Guazzi Marco, Reina Giuseppe, Tumminello Gabriele, Guazzi Maurizio D
Cardiopulmonary Laboratory, Cardiology Division, University of Milano, San Paolo Hospital, Via A. di Rudinì, 8, 20142, Milano, Italy.
Eur Heart J. 2005 Mar;26(5):472-80. doi: 10.1093/eurheartj/ehi060. Epub 2004 Dec 14.
In chronic heart failure (CHF) patients, the ventilation (Ve) needed to eliminate metabolically produced CO(2) during exercise (i.e. the Ve/Vco(2) slope) is a strong prognosticator.

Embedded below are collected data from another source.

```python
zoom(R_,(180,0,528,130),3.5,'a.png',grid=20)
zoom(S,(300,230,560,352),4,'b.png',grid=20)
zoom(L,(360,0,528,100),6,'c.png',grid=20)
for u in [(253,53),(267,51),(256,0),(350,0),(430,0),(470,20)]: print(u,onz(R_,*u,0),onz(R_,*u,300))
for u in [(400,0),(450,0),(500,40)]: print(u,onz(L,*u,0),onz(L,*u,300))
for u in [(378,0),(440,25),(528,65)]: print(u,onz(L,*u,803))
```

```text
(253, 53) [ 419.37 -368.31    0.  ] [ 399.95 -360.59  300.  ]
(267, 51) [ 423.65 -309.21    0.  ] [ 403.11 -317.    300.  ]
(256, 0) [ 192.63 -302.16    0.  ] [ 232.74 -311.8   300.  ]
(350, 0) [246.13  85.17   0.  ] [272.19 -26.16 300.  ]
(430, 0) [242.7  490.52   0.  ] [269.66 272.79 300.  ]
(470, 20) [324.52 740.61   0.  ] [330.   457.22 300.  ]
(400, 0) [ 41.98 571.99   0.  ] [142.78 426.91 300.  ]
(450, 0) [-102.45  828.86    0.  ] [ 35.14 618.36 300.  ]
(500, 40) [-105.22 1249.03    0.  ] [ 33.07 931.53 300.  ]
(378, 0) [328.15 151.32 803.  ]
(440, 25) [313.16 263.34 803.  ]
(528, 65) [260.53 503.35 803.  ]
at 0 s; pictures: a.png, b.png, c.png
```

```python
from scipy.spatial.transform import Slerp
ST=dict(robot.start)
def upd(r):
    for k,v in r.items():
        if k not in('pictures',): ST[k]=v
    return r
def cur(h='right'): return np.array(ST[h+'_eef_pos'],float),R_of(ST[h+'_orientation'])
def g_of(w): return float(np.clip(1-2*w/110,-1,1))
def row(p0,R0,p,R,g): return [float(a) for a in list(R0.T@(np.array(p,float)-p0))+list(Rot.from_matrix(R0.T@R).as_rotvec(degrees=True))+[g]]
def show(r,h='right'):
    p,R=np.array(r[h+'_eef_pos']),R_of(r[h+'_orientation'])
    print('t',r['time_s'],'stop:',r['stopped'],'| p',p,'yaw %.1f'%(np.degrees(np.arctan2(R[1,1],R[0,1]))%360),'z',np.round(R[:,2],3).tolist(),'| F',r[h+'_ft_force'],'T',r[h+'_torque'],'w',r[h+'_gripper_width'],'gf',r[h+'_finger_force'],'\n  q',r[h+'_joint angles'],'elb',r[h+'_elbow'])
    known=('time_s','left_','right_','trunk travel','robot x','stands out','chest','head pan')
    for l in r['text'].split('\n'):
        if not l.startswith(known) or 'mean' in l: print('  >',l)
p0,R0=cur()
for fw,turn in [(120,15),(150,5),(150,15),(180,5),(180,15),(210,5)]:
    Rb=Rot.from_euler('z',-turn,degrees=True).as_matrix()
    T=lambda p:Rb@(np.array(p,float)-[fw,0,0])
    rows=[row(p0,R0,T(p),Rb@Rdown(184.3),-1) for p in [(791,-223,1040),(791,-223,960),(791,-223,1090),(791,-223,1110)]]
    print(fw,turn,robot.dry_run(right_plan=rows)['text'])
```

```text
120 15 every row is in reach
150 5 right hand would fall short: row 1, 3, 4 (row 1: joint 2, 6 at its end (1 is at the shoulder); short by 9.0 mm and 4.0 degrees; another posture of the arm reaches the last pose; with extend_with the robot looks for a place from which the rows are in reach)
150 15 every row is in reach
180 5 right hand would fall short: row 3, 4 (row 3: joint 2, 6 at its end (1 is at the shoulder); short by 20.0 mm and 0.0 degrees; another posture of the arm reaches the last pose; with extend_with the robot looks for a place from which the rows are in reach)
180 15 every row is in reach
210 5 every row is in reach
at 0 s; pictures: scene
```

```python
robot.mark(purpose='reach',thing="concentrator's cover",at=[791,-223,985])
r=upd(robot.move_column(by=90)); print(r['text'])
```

Ve/Vco(2) slope determinants are the dead space-tidal volume (Vd/Vt) ratio and the arterial CO(2) partial pressure (Paco(2)). We aimed at defining the respective prognostic role of these two variables.
One hundred and twenty-eight stable CHF patients (average left ventricular ejection fraction 34+/-10%) underwent cardiopulmonary exercise testing and blood gas analysis. The prognostic relevance of the Ve/Vco(2) slope, Vd/Vt, and Paco(2) at peak exercise was evaluated by the Kaplan-Meier approach with log-rank testing and by multivariate Cox regression analysis. During a mean period of 31.3+/-20 months, 24 patients died from cardiac causes. In univariate analysis, predictors of death included the use of anti-aldosterone drugs, low peak Vo(2), peak Ve/Vo(2), peak Paco(2) and high Ve/Vco(2) slope, and peak Vd/Vt. Multivariate analysis identified a low peak Paco(2) (<35 mmHg) as the strongest independent prognostic indicator [hazard ratio 4.65, 95% confidence interval (CI) (1.695-12.751), P=0.003] that primarily accounts for the Ve/Vco(2) slope prognostic power.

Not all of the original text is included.